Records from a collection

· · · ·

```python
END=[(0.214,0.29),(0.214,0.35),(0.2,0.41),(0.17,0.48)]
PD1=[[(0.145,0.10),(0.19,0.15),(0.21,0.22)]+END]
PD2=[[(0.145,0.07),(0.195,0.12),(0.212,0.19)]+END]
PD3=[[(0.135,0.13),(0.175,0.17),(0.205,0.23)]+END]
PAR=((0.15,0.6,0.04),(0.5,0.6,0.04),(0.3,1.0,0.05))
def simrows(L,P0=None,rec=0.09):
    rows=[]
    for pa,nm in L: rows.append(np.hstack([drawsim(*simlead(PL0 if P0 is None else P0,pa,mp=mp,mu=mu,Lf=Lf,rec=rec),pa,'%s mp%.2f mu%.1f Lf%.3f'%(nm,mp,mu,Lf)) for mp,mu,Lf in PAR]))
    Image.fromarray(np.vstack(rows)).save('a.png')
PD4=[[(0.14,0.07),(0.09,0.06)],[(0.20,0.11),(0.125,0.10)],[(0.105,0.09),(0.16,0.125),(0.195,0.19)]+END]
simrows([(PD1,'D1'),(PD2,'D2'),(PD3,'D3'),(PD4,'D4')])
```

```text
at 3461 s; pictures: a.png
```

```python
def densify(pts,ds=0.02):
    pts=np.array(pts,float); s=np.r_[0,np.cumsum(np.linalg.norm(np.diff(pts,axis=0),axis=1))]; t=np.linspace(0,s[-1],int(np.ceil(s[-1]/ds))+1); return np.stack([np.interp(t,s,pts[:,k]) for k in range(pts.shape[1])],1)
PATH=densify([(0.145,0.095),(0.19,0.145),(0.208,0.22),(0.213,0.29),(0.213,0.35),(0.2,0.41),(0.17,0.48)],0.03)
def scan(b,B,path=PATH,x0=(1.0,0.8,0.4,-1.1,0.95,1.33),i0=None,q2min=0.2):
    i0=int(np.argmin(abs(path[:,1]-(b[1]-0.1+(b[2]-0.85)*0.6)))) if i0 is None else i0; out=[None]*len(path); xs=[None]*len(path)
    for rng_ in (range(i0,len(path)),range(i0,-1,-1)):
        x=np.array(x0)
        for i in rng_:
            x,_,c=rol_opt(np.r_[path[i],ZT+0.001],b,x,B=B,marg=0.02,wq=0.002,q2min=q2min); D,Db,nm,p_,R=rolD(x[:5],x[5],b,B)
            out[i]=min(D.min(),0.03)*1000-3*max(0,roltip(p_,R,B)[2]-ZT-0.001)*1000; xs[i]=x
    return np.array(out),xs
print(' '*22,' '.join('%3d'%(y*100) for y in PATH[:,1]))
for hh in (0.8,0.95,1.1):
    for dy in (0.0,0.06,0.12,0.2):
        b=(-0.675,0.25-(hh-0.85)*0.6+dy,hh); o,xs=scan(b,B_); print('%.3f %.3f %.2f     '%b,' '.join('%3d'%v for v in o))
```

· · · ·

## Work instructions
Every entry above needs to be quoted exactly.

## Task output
```python
END=[(0.214,0.29),(0.214,0.35),(0.2,0.41),(0.17,0.48)]
PD1=[[(0.145,0.10),(0.19,0.15),(0.21,0.22)]+END]
PD2=[[(0.145,0.07),(0.195,0.12),(0.212,0.19)]+END]
PD3=[[(0.135,0.13),(0.175,0.17),(0.205,0.23)]+END]
PAR=((0.15,0.6,0.04),(0.5,0.6,0.04),(0.3,1.0,0.05))
def simrows(L,P0=None,rec=0.09):
    rows=[]
    for pa,nm in L: rows.append(np.hstack([drawsim(*simlead(PL0 if P0 is None else P0,pa,mp=mp,mu=mu,Lf=Lf,rec=rec),pa,'%s mp%.2f mu%.1f Lf%.3f'%(nm,mp,mu,Lf)) for mp,mu,Lf in PAR]))
    Image.fromarray(np.vstack(rows)).save('a.png')
PD4=[[(0.14,0.07),(0.09,0.06)],[(0.20,0.11),(0.125,0.10)],[(0.105,0.09),(0.16,0.125),(0.195,0.19)]+END]
simrows([(PD1,'D1'),(PD2,'D2'),(PD3,'D3'),(PD4,'D4')])
```

```text
at 3461 s; pictures: a.png
```

```python
def densify(pts,ds=0.02):
    pts=np.array(pts,float); s=np.r_[0,np.cumsum(np.linalg.norm(np.diff(pts,axis=0),axis=1))]; t=np.linspace(0,s[-1],int(np.ceil(s[-1]/ds))+1); return np.stack([np.interp(t,s,pts[:,k]) for k in range(pts.shape[1])],1)
PATH=densify([(0.145,0.095),(0.19,0.145),(0.208,0.22),(0.213,0.29),(0.213,0.35),(0.2,0.41),(0.17,0.48)],0.03)
def scan(b,B,path=PATH,x0=(1.0,0.8,0.4,-1.1,0.95,1.33),i0=None,q2min=0.2):
    i0=int(np.argmin(abs(path[:,1]-(b[1]-0.1+(b[2]-0.85)*0.6)))) if i0 is None else i0; out=[None]*len(path); xs=[None]*len(path)
    for rng_ in (range(i0,len(path)),range(i0,-1,-1)):
        x=np.array(x0)
        for i in rng_:
            x,_,c=rol_opt(np.r_[path[i],ZT+0.001],b,x,B=B,marg=0.02,wq=0.002,q2min=q2min); D,Db,nm,p_,R=rolD(x[:5],x[5],b,B)
            out[i]=min(D.min(),0.03)*1000-3*max(0,roltip(p_,R,B)[2]-ZT-0.001)*1000; xs[i]=x
    return np.array(out),xs
print(' '*22,' '.join('%3d'%(y*100) for y in PATH[:,1]))
for hh in (0.8,0.95,1.1):
    for dy in (0.0,0.06,0.12,0.2):
        b=(-0.675,0.25-(hh-0.85)*0.6+dy,hh); o,xs=scan(b,B_); print('%.3f %.3f %.2f     '%b,' '.join('%3d'%v for v in o))
```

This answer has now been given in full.